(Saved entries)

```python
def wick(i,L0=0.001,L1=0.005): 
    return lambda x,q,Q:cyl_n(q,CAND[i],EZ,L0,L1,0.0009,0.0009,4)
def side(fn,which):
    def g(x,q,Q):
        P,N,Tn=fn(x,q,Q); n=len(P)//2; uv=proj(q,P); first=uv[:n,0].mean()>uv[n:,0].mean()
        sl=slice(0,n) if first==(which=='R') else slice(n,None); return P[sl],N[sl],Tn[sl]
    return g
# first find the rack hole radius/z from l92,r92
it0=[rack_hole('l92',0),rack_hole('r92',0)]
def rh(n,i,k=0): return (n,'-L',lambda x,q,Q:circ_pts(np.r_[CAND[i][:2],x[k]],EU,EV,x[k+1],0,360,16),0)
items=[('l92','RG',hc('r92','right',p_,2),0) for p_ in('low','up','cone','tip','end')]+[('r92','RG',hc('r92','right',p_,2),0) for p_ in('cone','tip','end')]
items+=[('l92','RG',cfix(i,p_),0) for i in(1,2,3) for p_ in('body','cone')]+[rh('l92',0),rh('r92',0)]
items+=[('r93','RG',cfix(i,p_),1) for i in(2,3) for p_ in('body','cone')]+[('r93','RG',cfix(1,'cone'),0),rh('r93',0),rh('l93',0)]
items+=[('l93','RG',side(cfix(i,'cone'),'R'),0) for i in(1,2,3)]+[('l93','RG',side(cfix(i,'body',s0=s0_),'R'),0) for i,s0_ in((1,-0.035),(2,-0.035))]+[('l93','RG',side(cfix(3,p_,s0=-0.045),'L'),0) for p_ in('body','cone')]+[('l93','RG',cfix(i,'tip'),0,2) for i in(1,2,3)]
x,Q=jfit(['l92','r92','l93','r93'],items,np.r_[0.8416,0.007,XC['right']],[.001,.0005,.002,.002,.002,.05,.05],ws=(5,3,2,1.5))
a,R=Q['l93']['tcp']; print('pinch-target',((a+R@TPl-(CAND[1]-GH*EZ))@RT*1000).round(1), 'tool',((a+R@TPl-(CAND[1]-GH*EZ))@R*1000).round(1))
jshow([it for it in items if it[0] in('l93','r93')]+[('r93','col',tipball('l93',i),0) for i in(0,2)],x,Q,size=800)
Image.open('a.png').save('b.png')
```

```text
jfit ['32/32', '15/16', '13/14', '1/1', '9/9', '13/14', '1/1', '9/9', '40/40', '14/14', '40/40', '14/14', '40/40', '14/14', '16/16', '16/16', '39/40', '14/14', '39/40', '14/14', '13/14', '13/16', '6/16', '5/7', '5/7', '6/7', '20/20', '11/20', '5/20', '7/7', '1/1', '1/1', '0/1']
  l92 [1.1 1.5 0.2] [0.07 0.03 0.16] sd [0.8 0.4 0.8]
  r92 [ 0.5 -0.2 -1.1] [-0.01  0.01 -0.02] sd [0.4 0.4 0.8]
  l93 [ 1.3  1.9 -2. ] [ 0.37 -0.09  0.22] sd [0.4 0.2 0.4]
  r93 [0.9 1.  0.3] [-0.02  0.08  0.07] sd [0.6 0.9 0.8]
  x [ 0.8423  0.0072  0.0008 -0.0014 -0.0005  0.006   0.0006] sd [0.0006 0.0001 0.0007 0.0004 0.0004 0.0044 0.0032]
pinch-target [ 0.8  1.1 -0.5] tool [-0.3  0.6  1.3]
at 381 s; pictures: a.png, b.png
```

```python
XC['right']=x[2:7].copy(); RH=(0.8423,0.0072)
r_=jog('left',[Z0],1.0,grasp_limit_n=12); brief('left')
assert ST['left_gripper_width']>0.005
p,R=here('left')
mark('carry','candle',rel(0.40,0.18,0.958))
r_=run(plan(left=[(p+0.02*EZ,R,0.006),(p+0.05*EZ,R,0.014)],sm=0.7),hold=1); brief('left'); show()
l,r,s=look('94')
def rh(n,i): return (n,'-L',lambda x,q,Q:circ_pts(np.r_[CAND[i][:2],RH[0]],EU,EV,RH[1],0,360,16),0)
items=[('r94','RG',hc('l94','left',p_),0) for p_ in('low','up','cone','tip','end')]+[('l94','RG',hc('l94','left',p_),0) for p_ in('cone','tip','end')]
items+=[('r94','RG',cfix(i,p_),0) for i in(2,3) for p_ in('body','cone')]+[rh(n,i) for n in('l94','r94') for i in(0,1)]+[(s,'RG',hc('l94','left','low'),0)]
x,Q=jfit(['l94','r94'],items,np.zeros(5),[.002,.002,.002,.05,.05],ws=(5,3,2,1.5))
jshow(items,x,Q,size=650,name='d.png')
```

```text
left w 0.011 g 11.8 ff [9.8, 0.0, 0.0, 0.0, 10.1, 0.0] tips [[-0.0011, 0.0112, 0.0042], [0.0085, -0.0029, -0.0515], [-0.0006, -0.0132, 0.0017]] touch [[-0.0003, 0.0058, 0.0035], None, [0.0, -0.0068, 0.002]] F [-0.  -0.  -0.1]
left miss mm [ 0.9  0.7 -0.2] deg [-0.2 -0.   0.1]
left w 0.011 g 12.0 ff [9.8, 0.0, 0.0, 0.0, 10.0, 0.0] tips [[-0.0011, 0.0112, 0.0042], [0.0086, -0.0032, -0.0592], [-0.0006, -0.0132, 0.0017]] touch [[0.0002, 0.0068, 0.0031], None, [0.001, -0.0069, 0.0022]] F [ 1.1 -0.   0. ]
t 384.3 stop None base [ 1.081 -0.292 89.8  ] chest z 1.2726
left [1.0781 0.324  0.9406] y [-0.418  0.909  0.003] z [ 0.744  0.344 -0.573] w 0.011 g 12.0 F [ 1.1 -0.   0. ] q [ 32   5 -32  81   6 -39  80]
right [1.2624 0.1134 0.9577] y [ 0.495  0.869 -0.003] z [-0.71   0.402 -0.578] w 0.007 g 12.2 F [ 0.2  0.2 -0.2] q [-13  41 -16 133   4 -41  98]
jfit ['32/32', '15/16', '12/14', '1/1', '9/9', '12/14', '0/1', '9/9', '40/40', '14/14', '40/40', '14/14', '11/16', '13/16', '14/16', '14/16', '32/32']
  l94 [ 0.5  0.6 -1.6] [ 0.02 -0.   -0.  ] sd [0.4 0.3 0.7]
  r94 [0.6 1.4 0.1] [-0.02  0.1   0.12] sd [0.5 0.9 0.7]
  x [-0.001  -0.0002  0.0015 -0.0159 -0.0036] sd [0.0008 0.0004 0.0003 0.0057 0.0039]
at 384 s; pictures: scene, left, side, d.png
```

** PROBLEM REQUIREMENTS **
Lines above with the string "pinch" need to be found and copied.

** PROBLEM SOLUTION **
a,R=Q['l93']['tcp']; print('pinch-target',((a+R@TPl-(CAND[1]-GH*EZ))@RT*1000).round(1), 'tool',((a+R@TPl-(CAND[1]-GH*EZ))@R*1000).round(1))
pinch-target [ 0.8  1.1 -0.5] tool [-0.3  0.6  1.3]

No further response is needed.